The only downside is the location. The Worcester YMCA is on 766 Main Street, deep in the seediest part of Worcester. Driving there was horrible, and while leaving, a couple blocks away, I saw three police cars pulled over, lights flashing, while the K-9 unit arrested what appeared to be crack dealers.

The YMCA itself is very run-down, and looks like it was bombed-out and half-renovated with some new drywall and plaster, but then the funding ran out.

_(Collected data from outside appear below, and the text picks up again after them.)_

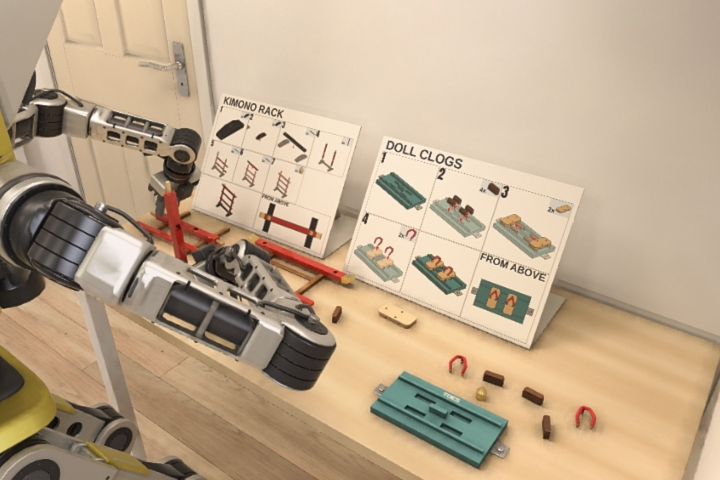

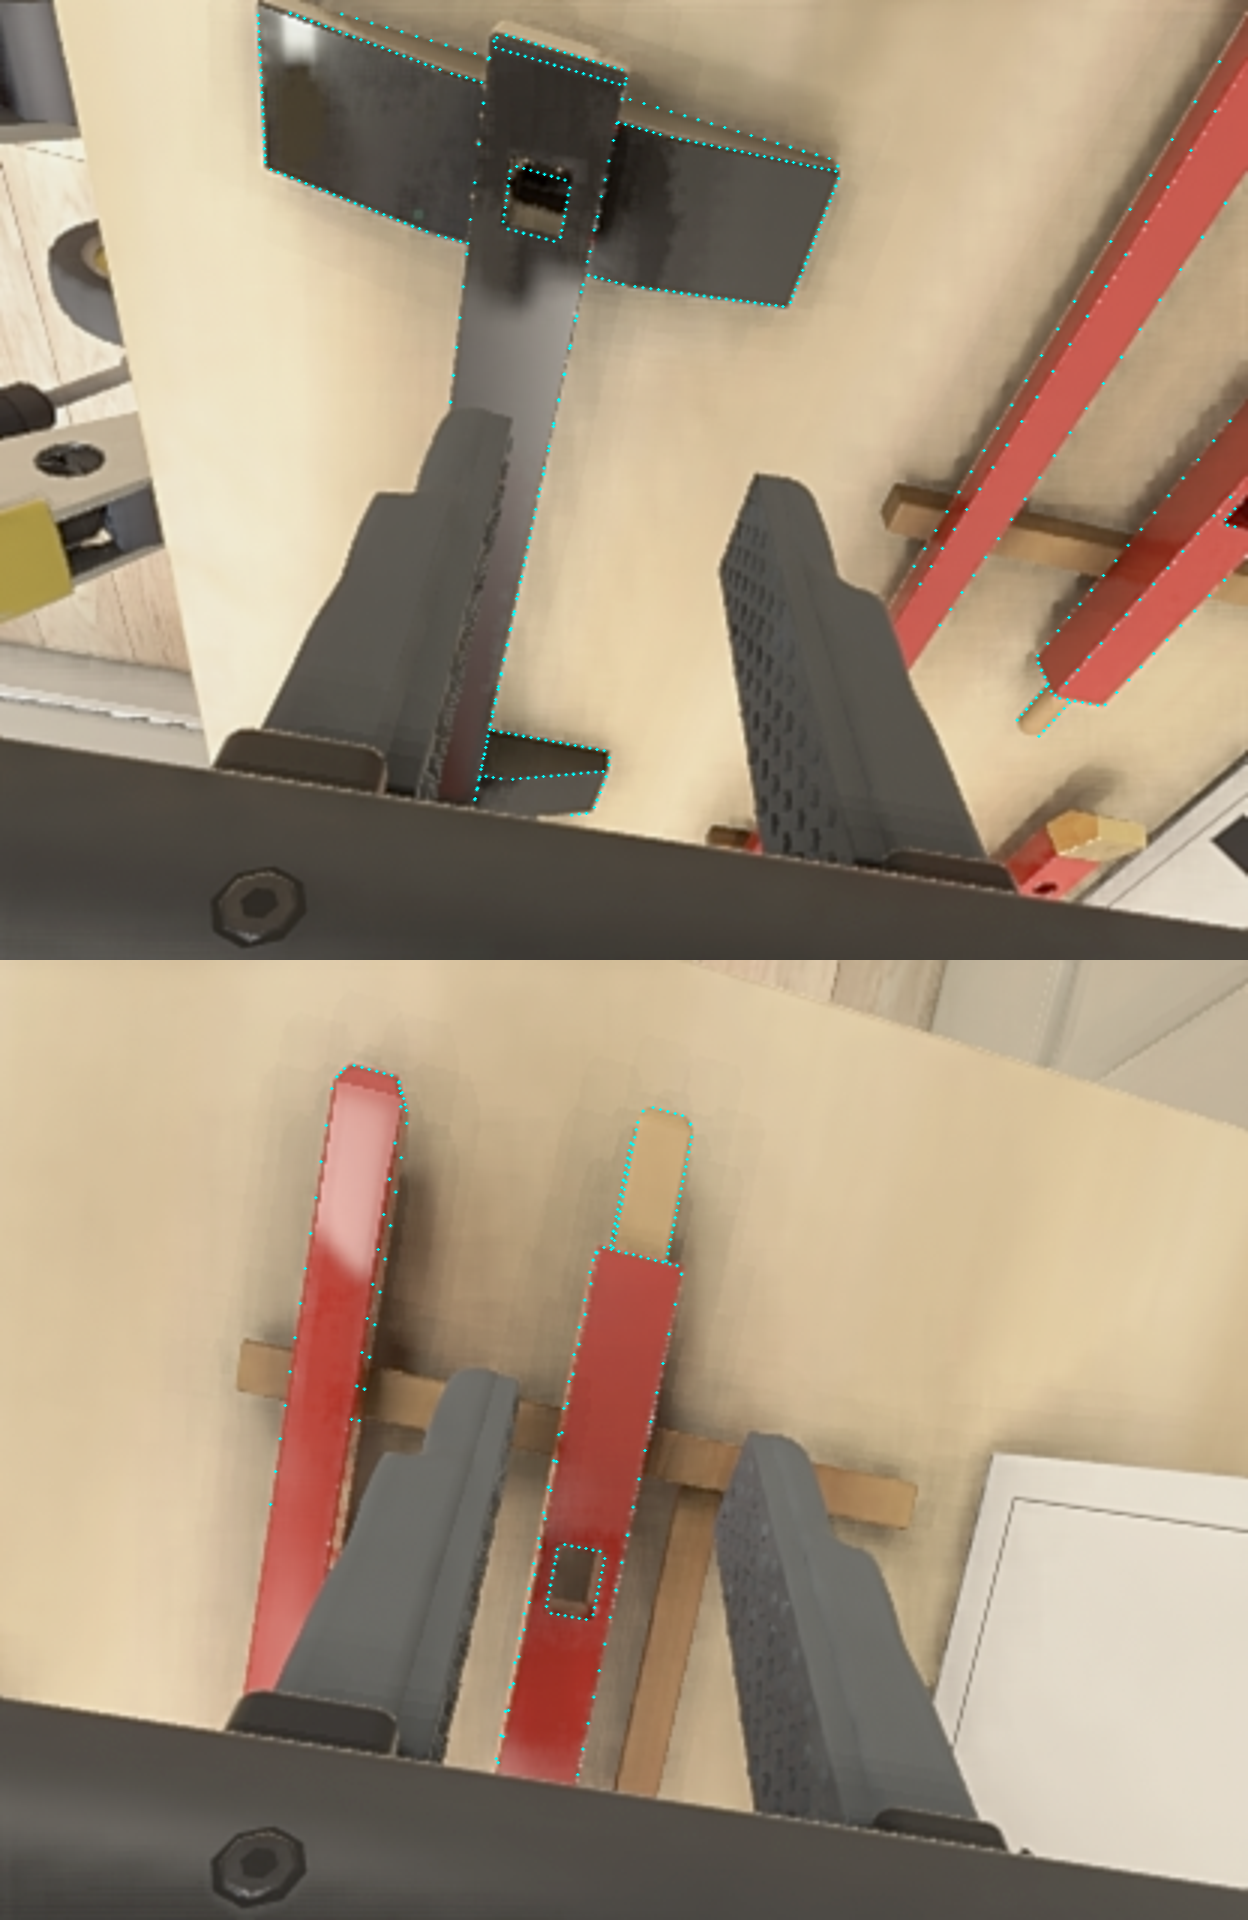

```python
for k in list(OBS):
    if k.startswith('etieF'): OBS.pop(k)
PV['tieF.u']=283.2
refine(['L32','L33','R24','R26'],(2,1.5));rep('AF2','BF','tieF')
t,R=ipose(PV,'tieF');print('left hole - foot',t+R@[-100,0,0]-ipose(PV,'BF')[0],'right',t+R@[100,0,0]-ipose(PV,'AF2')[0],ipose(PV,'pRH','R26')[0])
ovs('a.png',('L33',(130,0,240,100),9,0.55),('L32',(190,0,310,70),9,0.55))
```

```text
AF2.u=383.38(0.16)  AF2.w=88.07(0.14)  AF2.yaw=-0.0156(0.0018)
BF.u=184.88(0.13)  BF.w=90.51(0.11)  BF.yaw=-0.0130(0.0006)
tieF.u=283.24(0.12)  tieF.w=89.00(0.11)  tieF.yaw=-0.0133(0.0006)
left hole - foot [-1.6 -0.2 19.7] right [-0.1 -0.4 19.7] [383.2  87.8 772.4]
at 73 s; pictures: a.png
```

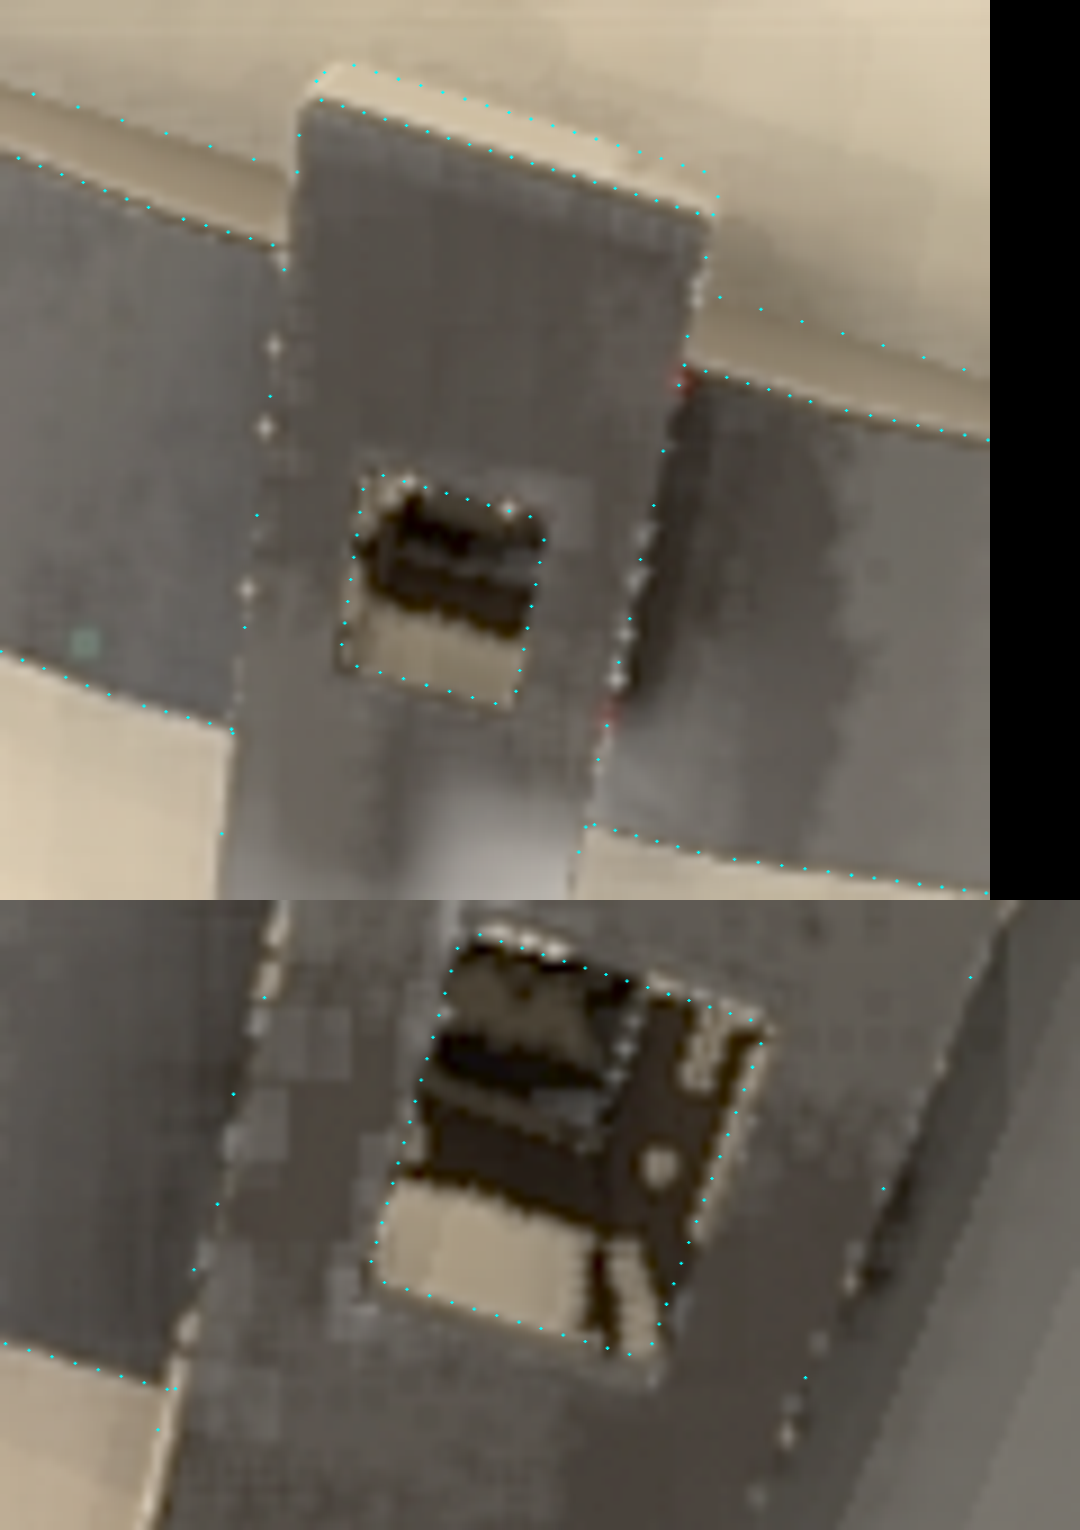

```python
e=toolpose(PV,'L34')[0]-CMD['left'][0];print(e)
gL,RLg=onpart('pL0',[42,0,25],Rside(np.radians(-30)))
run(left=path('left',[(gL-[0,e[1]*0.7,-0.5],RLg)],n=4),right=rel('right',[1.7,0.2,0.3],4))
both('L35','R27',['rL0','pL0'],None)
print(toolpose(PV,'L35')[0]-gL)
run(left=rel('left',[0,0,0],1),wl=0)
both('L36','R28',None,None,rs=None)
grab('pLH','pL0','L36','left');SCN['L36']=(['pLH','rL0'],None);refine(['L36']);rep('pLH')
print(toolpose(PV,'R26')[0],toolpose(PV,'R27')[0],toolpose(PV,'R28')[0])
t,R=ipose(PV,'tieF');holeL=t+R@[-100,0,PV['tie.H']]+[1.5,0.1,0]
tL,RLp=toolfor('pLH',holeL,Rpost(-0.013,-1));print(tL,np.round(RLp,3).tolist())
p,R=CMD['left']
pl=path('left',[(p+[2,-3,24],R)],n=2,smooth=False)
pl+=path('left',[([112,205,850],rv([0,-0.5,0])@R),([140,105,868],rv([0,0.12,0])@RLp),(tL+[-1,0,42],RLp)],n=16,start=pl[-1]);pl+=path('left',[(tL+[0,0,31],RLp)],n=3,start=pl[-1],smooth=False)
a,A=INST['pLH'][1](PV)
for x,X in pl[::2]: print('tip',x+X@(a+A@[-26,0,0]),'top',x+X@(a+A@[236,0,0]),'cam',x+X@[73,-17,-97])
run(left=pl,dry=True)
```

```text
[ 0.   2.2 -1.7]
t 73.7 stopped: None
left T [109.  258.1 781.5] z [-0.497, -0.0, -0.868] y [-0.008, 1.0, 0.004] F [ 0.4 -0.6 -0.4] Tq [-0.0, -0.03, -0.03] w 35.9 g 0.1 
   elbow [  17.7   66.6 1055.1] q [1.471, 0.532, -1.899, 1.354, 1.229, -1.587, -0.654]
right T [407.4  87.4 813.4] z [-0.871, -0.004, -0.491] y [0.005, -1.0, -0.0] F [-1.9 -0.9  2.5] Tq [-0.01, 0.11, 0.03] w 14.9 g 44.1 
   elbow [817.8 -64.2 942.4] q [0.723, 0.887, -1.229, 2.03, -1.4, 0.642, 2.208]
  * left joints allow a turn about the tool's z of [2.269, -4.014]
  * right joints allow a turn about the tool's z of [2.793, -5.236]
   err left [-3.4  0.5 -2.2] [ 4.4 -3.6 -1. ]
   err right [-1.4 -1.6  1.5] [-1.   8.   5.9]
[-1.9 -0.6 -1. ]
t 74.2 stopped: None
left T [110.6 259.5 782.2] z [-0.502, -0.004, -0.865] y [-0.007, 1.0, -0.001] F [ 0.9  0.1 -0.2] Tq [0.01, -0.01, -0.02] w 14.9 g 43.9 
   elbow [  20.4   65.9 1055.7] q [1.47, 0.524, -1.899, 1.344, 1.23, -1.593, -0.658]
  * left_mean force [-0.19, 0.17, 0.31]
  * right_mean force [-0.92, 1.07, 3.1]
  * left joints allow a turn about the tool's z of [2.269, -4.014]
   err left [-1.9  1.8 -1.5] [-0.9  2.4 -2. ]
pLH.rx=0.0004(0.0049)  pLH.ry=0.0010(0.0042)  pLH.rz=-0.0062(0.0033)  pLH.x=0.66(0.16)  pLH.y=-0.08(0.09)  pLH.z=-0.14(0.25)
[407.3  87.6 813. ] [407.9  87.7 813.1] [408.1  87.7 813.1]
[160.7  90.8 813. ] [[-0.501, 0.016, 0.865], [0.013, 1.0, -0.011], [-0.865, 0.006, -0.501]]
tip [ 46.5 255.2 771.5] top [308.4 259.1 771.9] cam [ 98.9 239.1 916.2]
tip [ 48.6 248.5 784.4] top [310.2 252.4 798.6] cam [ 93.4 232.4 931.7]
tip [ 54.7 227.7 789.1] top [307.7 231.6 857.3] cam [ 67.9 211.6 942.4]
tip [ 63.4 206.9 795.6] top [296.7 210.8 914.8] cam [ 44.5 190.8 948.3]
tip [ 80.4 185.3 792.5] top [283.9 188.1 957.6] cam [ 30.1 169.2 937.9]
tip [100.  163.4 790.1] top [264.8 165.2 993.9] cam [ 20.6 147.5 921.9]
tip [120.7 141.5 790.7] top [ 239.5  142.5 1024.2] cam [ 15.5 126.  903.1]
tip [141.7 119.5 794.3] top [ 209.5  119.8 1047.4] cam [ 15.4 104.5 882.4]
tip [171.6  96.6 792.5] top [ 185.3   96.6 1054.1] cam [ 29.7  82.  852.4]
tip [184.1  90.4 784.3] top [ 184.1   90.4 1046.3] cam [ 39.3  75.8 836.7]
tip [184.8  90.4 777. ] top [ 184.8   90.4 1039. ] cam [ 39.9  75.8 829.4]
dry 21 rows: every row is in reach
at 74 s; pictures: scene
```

Maybe next time I can find a less horrible way to get there.

New STD Study

This infuriates me:
Study: 1 in 4 teen girls has an STD.

Do you know why that is? Basically because CDC has been in my opinion, extremely lax and lazy, and because Christian groups suck.

Let me explain.

The primary STD in question is HPV, human papillomavirus. It has been widely known for some time that it poses a significant health risk, mainly as a cancer-causing agent (according to one study, a TEN TIMES greater cancer risk than smoking).

Think about that, the marketing around the dangers of smoking, vs. the marketing around the dangers of HPV.

It can also TURN YOU INTO A TREE but that’s very rare.

However, there has been little in the way of efforts to increase awareness about HPV. So most people have never heard of it, and if they have, it’s probably from a drug company ad, not any sort of medical group getting the word out.

There is a vaccine for HPV, but Christian groups seem to think that STDs are God’s punishment for premarital sex, and therefore giving a vaccine to a young girl is an abomination. This is because they are all, quite frankly, hicks, in the worst sense of the word. Fucking retarded hicks.

But that’s only half the problem. You see, the CDC and medical community has a vaccine for women, but not one for men. HPV also can cause cancer in men, but THEY DON’T EVEN HAVE A TEST AVAILABLE FOR MEN.

Yes, that’s right. They have ignored fully HALF of the population. The vaccine for women would PROBABLY work for men as well, but we don’t know, because IT’S NEVER BEEN TESTED ON MEN.

Not only that, but if men ask about HPV they are basically patted on the head and told not to worry about it, despite direct evidence that it causes cancer in men.

Talk about your gender bias.

The CDC, AMA, and medical community in general need to shape up, in a major way.
Right now, when it comes to HPV, they are doing a marginal job for 50% of the population, and a truly, truly abysmal (one might even say criminal) job for the other 50%.

Land Ho!

As seems to happen when I am away for the weekend, disaster struck at home.

While I was in Holyoke visiting Sarah, torrential downpours flooded the basement.

Luckily, this has happened before, and so we keep pretty much everything off the floor.
It’s still a pain to clean up, and thankfully, Adam had it almost completely clean by the time I got back Sunday afternoon. I did have to break down some soggy cardboard boxes and clean up a bunch of wet kitty litter for an hour or so. The basement was freezing, since the garage doors were open to air the place out, and by the time I was done my hands were wet and frozen. I took a shower to clean the muck off and warm up, and the warm water of the shower made my hands feel like they were burning.

But it went pretty well considering there was an inch of water in the basement only hours ago.